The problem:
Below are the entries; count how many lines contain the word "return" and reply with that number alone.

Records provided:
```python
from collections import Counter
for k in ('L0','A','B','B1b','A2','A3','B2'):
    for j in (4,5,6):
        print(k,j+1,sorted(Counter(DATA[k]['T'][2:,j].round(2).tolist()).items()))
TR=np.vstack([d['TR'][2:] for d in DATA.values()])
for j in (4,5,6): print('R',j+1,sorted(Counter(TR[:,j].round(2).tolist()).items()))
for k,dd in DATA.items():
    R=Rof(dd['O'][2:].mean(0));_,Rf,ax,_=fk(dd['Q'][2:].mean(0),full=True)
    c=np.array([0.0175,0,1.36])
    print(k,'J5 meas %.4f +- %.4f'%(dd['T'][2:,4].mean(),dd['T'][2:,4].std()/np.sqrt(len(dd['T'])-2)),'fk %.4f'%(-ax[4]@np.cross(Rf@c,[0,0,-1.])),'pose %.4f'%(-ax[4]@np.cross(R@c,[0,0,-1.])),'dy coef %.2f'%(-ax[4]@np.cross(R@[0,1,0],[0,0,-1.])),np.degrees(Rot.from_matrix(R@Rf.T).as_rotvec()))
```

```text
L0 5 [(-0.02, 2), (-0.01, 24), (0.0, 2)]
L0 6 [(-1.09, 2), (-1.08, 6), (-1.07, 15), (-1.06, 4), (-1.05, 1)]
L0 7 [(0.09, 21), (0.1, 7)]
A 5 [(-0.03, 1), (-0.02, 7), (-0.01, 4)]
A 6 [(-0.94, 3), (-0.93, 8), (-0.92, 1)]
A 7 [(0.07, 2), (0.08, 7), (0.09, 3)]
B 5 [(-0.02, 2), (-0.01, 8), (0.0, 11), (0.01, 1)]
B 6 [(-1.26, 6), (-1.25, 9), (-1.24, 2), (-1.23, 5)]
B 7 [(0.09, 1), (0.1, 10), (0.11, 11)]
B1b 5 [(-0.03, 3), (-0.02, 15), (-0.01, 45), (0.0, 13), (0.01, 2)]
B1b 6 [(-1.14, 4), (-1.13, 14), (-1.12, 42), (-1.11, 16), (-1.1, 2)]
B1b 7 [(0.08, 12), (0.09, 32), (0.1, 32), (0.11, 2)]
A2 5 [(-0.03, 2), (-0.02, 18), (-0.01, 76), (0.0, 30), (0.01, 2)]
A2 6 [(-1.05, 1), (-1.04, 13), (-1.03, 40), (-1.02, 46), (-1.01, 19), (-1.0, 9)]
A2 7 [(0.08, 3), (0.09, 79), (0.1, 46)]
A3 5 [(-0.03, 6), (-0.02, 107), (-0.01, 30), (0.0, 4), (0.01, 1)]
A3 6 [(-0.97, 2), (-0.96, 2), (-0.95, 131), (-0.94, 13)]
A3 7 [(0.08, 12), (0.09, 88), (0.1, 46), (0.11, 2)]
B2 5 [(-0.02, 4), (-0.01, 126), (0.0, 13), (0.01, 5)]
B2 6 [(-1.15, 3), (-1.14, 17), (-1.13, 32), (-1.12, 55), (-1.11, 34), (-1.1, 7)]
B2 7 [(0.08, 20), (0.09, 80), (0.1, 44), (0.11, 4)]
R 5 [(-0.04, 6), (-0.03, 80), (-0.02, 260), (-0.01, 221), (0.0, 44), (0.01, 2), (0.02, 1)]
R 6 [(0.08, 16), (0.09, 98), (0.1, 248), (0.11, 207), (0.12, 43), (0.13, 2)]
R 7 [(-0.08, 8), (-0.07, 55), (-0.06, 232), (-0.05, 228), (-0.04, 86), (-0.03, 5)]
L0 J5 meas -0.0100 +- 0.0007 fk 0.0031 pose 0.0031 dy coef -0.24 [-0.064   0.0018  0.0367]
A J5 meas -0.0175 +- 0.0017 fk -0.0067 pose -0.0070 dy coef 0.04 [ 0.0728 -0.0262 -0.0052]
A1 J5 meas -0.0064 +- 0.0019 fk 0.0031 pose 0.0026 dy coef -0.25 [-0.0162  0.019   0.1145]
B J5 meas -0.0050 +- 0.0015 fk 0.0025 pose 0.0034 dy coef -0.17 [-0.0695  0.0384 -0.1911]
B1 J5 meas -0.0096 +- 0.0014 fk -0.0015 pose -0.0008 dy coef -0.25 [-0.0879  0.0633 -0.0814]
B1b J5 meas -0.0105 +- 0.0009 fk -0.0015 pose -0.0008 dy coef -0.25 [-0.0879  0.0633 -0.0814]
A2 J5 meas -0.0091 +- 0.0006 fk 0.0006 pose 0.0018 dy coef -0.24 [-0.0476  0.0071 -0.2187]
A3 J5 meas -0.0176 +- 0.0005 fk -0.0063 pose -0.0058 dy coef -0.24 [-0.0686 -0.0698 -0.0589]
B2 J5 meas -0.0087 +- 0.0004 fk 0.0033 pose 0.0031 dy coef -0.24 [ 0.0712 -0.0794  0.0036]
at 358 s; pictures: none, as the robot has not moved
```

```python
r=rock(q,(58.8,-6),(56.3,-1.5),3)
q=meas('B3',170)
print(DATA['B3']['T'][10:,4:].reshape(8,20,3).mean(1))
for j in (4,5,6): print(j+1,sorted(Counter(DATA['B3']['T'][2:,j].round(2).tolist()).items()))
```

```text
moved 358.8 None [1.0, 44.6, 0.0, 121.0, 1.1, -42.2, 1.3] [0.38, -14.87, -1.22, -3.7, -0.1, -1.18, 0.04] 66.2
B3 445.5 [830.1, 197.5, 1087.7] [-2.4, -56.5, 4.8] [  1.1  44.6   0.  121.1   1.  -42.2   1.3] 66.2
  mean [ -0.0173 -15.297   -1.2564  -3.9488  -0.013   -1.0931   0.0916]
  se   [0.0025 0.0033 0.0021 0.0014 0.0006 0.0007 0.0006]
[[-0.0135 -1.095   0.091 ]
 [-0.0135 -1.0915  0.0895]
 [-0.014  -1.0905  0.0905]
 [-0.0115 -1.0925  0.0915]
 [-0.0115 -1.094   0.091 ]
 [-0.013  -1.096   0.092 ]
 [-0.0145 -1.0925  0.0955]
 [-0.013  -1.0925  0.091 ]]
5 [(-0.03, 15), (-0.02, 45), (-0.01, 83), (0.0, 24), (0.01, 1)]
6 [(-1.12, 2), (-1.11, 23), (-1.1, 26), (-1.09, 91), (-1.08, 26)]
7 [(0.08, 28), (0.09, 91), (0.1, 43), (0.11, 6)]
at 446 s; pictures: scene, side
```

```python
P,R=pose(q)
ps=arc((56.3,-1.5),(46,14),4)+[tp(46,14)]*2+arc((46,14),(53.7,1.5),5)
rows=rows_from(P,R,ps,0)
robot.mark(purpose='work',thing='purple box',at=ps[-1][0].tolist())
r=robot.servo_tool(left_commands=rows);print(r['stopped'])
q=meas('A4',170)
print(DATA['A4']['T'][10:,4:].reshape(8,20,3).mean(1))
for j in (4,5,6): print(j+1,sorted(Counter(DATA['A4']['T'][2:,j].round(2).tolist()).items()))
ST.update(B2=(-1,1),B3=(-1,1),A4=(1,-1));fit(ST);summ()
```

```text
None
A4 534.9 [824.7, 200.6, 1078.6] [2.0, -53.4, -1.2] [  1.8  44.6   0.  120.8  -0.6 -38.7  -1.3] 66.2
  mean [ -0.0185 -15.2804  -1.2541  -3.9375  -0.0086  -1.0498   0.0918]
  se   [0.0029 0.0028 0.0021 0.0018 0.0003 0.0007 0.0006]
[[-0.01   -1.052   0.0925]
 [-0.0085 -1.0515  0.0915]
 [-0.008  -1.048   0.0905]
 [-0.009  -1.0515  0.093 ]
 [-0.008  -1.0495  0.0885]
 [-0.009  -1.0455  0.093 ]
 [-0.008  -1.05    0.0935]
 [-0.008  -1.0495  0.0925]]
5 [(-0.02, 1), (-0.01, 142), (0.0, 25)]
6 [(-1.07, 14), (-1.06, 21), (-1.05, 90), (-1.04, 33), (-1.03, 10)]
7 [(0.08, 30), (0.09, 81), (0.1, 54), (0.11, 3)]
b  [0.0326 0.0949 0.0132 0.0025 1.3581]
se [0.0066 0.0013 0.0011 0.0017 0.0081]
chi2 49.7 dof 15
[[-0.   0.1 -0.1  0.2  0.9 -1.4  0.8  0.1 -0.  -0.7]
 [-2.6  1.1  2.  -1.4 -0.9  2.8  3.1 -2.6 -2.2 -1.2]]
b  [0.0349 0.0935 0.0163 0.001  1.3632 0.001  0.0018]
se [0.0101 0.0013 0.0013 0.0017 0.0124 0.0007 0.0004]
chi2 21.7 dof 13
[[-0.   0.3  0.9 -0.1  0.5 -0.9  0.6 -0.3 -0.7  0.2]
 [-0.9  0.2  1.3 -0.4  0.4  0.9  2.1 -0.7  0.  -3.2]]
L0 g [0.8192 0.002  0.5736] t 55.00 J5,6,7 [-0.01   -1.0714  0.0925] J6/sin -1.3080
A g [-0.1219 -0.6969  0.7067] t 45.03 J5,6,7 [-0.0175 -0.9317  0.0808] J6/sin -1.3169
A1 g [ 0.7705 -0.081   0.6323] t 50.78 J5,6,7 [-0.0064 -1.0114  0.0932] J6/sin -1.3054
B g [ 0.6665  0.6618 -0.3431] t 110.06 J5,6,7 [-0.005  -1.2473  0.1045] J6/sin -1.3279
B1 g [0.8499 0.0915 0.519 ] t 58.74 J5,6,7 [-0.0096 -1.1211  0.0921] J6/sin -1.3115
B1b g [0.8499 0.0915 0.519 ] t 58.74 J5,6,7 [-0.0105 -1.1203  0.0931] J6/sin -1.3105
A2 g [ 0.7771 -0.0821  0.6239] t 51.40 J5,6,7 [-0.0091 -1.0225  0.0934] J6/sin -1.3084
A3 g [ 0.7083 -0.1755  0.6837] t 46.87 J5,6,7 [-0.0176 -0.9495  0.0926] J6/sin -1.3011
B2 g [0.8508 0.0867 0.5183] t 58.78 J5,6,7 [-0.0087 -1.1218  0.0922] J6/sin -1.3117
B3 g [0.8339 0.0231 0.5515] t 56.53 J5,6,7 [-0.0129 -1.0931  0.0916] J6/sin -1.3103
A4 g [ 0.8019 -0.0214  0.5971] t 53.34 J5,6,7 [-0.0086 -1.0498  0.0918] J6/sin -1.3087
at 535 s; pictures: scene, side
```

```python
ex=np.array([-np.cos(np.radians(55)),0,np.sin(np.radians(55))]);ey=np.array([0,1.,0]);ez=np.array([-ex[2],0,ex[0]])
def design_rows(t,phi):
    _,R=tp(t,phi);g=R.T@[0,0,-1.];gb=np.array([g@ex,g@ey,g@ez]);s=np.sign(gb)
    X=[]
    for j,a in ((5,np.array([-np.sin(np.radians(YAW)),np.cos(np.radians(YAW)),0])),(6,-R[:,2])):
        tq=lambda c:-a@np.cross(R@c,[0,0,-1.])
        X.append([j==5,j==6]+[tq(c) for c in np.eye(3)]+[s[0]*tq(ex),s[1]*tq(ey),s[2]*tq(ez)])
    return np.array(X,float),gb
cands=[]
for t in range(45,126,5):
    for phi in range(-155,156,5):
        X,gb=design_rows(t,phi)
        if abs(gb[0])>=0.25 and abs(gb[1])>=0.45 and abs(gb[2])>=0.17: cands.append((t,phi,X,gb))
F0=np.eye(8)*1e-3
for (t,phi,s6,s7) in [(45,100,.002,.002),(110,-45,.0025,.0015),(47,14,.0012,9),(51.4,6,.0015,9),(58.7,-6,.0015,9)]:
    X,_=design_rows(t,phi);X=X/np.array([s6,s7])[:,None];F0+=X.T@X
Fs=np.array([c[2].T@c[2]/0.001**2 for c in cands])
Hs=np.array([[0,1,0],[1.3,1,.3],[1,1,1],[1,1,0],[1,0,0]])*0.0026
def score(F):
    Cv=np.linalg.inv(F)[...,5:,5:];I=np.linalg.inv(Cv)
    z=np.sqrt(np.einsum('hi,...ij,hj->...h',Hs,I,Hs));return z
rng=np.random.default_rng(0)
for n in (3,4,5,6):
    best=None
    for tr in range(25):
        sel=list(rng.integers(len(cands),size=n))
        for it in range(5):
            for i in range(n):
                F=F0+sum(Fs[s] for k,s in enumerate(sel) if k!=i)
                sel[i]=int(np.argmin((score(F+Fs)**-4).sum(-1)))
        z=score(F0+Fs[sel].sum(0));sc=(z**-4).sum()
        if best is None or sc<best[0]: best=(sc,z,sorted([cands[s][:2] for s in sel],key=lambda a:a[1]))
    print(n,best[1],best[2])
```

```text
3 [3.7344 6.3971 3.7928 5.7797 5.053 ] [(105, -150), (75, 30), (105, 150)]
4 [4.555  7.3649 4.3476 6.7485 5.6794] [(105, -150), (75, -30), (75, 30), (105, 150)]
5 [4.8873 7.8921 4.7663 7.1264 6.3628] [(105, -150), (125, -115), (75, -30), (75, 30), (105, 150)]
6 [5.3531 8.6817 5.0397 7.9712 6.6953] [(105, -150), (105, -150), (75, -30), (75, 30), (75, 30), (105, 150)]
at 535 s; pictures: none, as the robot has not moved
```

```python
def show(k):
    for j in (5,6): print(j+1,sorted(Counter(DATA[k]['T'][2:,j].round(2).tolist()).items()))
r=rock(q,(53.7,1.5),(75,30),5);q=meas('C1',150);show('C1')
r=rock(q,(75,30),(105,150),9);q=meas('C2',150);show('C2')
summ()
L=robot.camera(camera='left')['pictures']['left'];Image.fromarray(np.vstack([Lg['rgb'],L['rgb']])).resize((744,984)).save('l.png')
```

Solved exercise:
2